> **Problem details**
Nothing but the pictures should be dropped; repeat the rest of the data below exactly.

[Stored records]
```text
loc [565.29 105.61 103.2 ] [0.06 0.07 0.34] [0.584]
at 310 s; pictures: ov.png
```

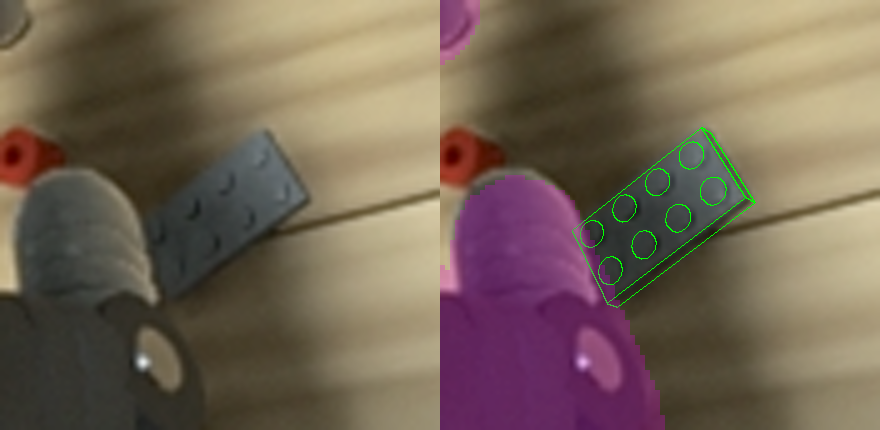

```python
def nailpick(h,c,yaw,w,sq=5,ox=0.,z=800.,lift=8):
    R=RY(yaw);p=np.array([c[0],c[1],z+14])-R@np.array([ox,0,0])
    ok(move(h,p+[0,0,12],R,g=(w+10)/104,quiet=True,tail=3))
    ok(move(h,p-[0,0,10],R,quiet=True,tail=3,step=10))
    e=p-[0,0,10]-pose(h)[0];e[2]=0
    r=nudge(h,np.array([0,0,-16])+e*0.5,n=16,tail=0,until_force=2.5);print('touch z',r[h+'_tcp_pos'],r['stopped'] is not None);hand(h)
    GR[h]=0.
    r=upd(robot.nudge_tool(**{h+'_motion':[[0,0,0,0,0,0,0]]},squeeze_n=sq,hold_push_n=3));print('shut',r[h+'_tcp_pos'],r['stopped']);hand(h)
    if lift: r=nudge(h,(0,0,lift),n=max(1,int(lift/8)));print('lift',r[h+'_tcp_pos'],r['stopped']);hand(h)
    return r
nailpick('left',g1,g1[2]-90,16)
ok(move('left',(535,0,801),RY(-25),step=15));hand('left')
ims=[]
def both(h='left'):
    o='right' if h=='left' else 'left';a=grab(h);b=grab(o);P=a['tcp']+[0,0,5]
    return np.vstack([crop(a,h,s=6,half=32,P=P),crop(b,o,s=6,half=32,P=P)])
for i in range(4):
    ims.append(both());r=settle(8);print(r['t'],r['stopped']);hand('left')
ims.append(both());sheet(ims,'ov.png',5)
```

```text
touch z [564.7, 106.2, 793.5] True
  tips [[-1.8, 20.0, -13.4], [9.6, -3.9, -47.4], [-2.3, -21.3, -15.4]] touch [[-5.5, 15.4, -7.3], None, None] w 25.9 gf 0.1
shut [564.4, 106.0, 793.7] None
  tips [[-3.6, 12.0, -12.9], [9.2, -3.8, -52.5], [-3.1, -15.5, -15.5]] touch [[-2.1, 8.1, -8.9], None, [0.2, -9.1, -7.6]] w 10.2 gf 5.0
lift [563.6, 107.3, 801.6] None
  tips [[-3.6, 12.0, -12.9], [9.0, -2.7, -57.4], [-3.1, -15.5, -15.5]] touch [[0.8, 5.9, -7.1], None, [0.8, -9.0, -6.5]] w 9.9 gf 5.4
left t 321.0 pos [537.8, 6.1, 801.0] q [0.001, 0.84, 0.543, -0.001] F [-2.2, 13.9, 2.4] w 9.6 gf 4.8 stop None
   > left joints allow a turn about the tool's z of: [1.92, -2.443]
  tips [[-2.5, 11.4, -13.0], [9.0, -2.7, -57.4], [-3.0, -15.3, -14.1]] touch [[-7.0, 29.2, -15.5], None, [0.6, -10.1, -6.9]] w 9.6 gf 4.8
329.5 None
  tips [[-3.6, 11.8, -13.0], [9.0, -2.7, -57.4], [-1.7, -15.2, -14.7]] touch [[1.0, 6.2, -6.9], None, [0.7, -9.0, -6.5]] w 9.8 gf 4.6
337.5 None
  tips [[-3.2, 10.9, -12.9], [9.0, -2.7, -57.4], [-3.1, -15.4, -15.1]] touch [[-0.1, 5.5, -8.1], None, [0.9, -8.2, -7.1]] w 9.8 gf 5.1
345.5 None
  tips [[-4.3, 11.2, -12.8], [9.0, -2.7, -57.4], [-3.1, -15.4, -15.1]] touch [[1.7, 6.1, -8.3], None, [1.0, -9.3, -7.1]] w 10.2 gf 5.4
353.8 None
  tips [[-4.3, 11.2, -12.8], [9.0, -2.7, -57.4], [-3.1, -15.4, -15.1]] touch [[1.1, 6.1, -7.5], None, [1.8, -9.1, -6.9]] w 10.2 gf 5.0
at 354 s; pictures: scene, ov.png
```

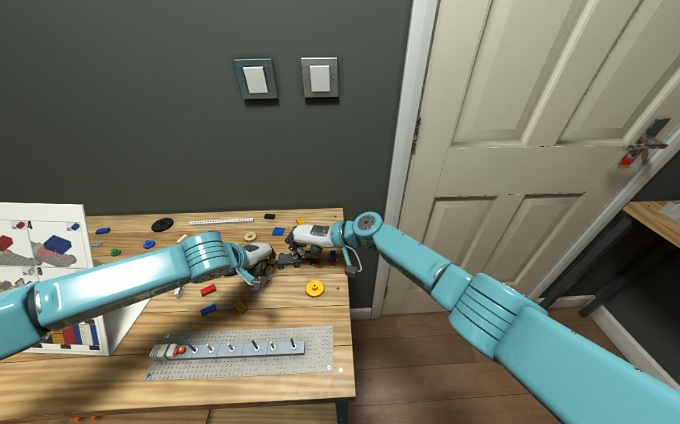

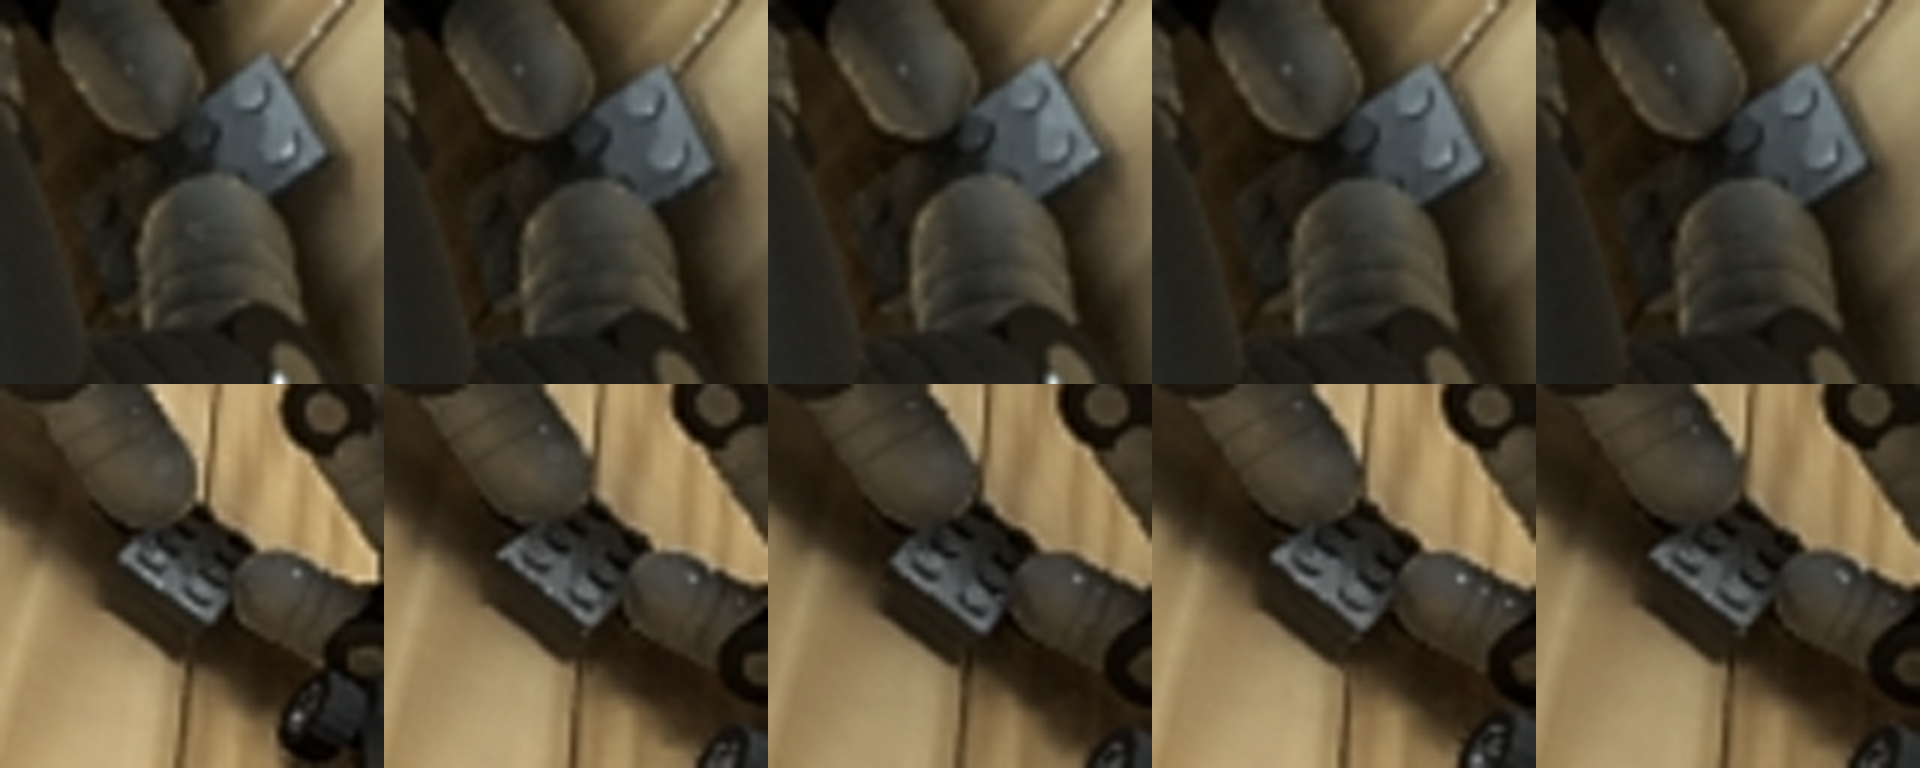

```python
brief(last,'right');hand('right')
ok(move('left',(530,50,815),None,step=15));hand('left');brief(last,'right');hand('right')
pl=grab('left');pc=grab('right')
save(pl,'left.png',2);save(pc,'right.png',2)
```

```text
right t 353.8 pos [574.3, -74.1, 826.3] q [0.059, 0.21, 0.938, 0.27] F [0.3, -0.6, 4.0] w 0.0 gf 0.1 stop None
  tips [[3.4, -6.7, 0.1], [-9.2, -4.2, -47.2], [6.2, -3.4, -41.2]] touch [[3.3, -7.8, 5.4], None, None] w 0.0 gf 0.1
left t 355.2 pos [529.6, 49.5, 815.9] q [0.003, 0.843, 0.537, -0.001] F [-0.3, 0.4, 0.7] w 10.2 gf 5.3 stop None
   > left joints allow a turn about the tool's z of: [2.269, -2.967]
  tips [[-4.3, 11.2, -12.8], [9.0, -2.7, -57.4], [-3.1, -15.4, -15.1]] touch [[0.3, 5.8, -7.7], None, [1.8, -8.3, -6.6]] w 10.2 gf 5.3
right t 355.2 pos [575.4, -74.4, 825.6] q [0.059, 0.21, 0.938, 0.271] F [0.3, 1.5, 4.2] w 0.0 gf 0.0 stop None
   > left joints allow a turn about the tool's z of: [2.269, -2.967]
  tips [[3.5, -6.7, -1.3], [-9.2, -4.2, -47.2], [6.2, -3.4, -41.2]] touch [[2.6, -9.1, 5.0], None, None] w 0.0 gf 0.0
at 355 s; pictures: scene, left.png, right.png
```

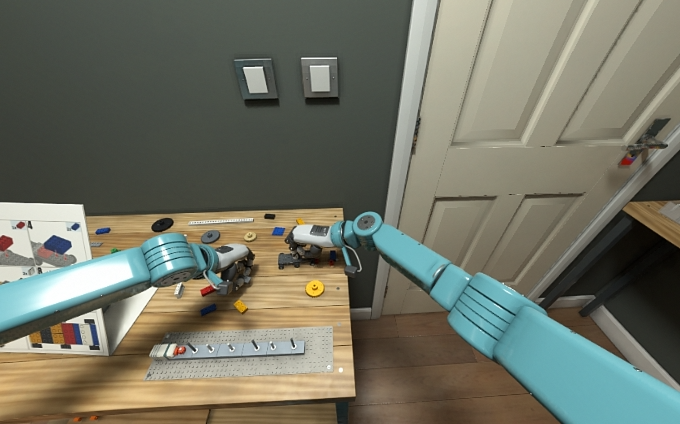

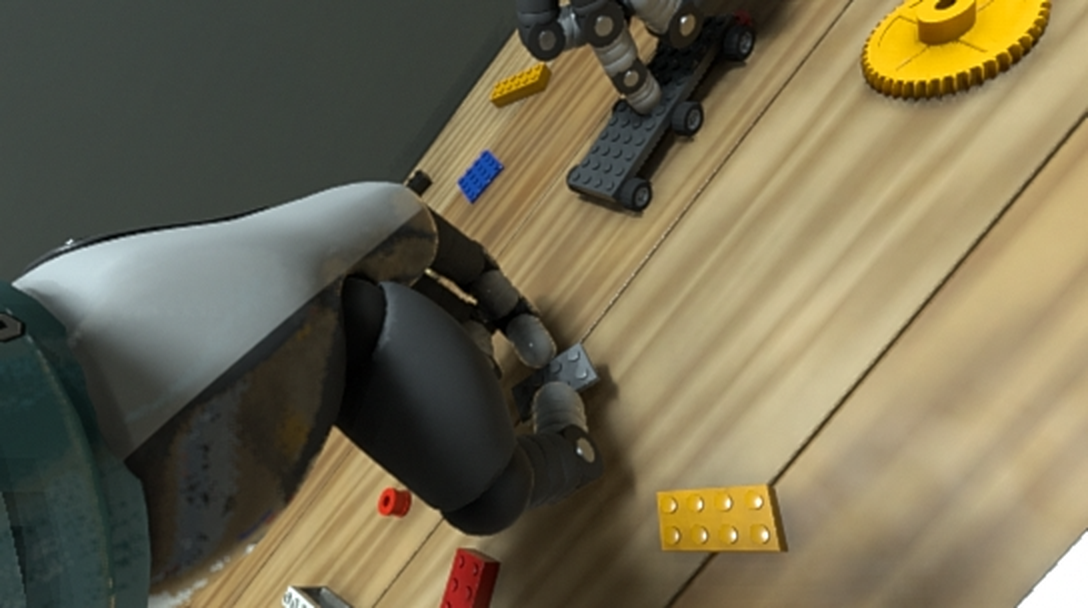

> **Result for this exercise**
```text
loc [565.29 105.61 103.2 ] [0.06 0.07 0.34] [0.584]
at 310 s; pictures: ov.png
```


```python
def nailpick(h,c,yaw,w,sq=5,ox=0.,z=800.,lift=8):
    R=RY(yaw);p=np.array([c[0],c[1],z+14])-R@np.array([ox,0,0])
    ok(move(h,p+[0,0,12],R,g=(w+10)/104,quiet=True,tail=3))
    ok(move(h,p-[0,0,10],R,quiet=True,tail=3,step=10))
    e=p-[0,0,10]-pose(h)[0];e[2]=0
    r=nudge(h,np.array([0,0,-16])+e*0.5,n=16,tail=0,until_force=2.5);print('touch z',r[h+'_tcp_pos'],r['stopped'] is not None);hand(h)
    GR[h]=0.
    r=upd(robot.nudge_tool(**{h+'_motion':[[0,0,0,0,0,0,0]]},squeeze_n=sq,hold_push_n=3));print('shut',r[h+'_tcp_pos'],r['stopped']);hand(h)
    if lift: r=nudge(h,(0,0,lift),n=max(1,int(lift/8)));print('lift',r[h+'_tcp_pos'],r['stopped']);hand(h)
    return r
nailpick('left',g1,g1[2]-90,16)
ok(move('left',(535,0,801),RY(-25),step=15));hand('left')
ims=[]
def both(h='left'):
    o='right' if h=='left' else 'left';a=grab(h);b=grab(o);P=a['tcp']+[0,0,5]
    return np.vstack([crop(a,h,s=6,half=32,P=P),crop(b,o,s=6,half=32,P=P)])
for i in range(4):
    ims.append(both());r=settle(8);print(r['t'],r['stopped']);hand('left')
ims.append(both());sheet(ims,'ov.png',5)
```

```text
touch z [564.7, 106.2, 793.5] True
  tips [[-1.8, 20.0, -13.4], [9.6, -3.9, -47.4], [-2.3, -21.3, -15.4]] touch [[-5.5, 15.4, -7.3], None, None] w 25.9 gf 0.1
shut [564.4, 106.0, 793.7] None
  tips [[-3.6, 12.0, -12.9], [9.2, -3.8, -52.5], [-3.1, -15.5, -15.5]] touch [[-2.1, 8.1, -8.9], None, [0.2, -9.1, -7.6]] w 10.2 gf 5.0
lift [563.6, 107.3, 801.6] None
  tips [[-3.6, 12.0, -12.9], [9.0, -2.7, -57.4], [-3.1, -15.5, -15.5]] touch [[0.8, 5.9, -7.1], None, [0.8, -9.0, -6.5]] w 9.9 gf 5.4
left t 321.0 pos [537.8, 6.1, 801.0] q [0.001, 0.84, 0.543, -0.001] F [-2.2, 13.9, 2.4] w 9.6 gf 4.8 stop None
   > left joints allow a turn about the tool's z of: [1.92, -2.443]
  tips [[-2.5, 11.4, -13.0], [9.0, -2.7, -57.4], [-3.0, -15.3, -14.1]] touch [[-7.0, 29.2, -15.5], None, [0.6, -10.1, -6.9]] w 9.6 gf 4.8
329.5 None
  tips [[-3.6, 11.8, -13.0], [9.0, -2.7, -57.4], [-1.7, -15.2, -14.7]] touch [[1.0, 6.2, -6.9], None, [0.7, -9.0, -6.5]] w 9.8 gf 4.6
337.5 None
  tips [[-3.2, 10.9, -12.9], [9.0, -2.7, -57.4], [-3.1, -15.4, -15.1]] touch [[-0.1, 5.5, -8.1], None, [0.9, -8.2, -7.1]] w 9.8 gf 5.1
345.5 None
  tips [[-4.3, 11.2, -12.8], [9.0, -2.7, -57.4], [-3.1, -15.4, -15.1]] touch [[1.7, 6.1, -8.3], None, [1.0, -9.3, -7.1]] w 10.2 gf 5.4
353.8 None
  tips [[-4.3, 11.2, -12.8], [9.0, -2.7, -57.4], [-3.1, -15.4, -15.1]] touch [[1.1, 6.1, -7.5], None, [1.8, -9.1, -6.9]] w 10.2 gf 5.0
at 354 s; pictures: scene, ov.png
```



```python
brief(last,'right');hand('right')
ok(move('left',(530,50,815),None,step=15));hand('left');brief(last,'right');hand('right')
pl=grab('left');pc=grab('right')
save(pl,'left.png',2);save(pc,'right.png',2)
```

```text
right t 353.8 pos [574.3, -74.1, 826.3] q [0.059, 0.21, 0.938, 0.27] F [0.3, -0.6, 4.0] w 0.0 gf 0.1 stop None
  tips [[3.4, -6.7, 0.1], [-9.2, -4.2, -47.2], [6.2, -3.4, -41.2]] touch [[3.3, -7.8, 5.4], None, None] w 0.0 gf 0.1
left t 355.2 pos [529.6, 49.5, 815.9] q [0.003, 0.843, 0.537, -0.001] F [-0.3, 0.4, 0.7] w 10.2 gf 5.3 stop None
   > left joints allow a turn about the tool's z of: [2.269, -2.967]
  tips [[-4.3, 11.2, -12.8], [9.0, -2.7, -57.4], [-3.1, -15.4, -15.1]] touch [[0.3, 5.8, -7.7], None, [1.8, -8.3, -6.6]] w 10.2 gf 5.3
right t 355.2 pos [575.4, -74.4, 825.6] q [0.059, 0.21, 0.938, 0.271] F [0.3, 1.5, 4.2] w 0.0 gf 0.0 stop None
   > left joints allow a turn about the tool's z of: [2.269, -2.967]
  tips [[3.5, -6.7, -1.3], [-9.2, -4.2, -47.2], [6.2, -3.4, -41.2]] touch [[2.6, -9.1, 5.0], None, None] w 0.0 gf 0.0
at 355 s; pictures: scene, left.png, right.png
```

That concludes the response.